Scientists have advanced the fight against spam
February 2, 2010 – 11:00 pm
Drawing main trick against the spammers themselves, scientists have found a way to recognize unwanted promotional mailing with a 100-percent accuracy.
As the portal “Popular Mechanics”, the lion’s share of billions of spam messages that come users per day, distributed botnet, network computers ‘zombies’. With the help of special programs botnet creators gain control of part of the resources of the remote computer, and he slipped to its owner is included in the network, obeying the commands from the outside. Such networks are often surrender “in the hiring of” spammers who send them via the countless harassing messages, which (with varying success) are struggling creators of spam filters.
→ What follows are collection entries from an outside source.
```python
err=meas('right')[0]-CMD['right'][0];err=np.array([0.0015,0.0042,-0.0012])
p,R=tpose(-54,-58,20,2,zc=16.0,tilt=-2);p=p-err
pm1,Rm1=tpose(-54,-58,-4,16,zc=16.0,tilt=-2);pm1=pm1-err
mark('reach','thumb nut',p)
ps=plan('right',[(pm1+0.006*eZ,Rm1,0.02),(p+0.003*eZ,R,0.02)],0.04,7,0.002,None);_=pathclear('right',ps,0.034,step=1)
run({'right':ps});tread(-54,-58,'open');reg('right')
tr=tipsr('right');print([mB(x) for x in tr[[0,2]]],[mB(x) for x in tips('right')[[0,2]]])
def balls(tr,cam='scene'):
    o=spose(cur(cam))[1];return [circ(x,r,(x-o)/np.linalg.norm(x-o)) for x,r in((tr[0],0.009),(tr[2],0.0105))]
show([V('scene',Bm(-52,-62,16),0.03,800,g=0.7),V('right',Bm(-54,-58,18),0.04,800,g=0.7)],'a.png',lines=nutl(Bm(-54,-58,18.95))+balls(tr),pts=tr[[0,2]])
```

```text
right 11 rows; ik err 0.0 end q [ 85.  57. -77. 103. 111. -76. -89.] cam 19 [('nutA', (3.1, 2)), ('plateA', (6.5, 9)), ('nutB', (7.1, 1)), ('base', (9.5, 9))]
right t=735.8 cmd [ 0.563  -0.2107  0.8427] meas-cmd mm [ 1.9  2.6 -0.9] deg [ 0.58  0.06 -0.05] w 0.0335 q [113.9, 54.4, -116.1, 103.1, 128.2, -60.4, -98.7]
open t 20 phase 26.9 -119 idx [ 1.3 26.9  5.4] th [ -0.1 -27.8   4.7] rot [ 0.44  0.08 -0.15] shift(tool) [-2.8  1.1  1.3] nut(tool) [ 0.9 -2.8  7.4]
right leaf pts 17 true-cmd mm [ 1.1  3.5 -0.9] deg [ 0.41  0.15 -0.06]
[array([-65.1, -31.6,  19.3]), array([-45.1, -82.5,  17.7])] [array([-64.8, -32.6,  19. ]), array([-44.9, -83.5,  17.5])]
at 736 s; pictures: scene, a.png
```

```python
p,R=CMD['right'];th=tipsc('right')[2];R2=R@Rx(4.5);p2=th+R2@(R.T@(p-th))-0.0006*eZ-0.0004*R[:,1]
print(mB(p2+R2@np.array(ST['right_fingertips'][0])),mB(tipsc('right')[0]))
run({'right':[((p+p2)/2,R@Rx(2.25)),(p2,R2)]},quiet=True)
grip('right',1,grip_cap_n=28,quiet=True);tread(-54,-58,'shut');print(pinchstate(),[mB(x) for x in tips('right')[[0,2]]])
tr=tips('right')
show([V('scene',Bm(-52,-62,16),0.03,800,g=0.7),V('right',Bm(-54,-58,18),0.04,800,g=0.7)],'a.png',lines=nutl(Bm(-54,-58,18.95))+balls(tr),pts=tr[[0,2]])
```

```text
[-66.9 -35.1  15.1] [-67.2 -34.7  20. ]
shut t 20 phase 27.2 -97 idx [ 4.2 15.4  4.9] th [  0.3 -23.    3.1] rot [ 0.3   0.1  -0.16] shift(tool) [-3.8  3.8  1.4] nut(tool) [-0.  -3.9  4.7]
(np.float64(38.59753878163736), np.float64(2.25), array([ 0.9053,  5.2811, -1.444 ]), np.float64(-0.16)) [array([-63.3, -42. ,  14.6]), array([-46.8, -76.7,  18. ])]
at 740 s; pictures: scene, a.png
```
Modern filters can block almost 100% of incoming spam, but they also have an unpleasant feature: they are often mistaken in removing completely harmless (and sometimes very necessary) letters. The difficulty is that even one spam message is to recognize not so simple. Clever spammers use their templates that are included in the botnet computers modify according to a specified algorithm. Letter to “mutate”, and know it for some phrases sometimes simply impossible.
However, the solution created by scientists from Berkeley, can circumvent this problem. Or rather – to draw it to fight spam. Whatever the “mutated” the letter, with the help of special algorithms can be based on several of these messages to recreate the original template, and only then “fed” his spam filter to select letters, based on it. Screenings will be affected by any letters that are created from this template, on any computer on the botnet.
Programmers had to check their approach to the case. For this they have a program that unknown persons used for “involvement” of computers in “criminal activity”, in other words – in the botnet. Program installed on your computer and within minutes he had “betrayed” them about a thousand spam messages that are generated on the basis of the original (unknown programmers) template.
This thousand, but was sufficient to restore the original template and the transfer of its spam filter. Effectiveness has been tested with analysis of 1 million e-mails, both conventional and undesirable. Neatness recognition based on it Message was 100 per cent, and most importantly – “good” messages removed was not a single.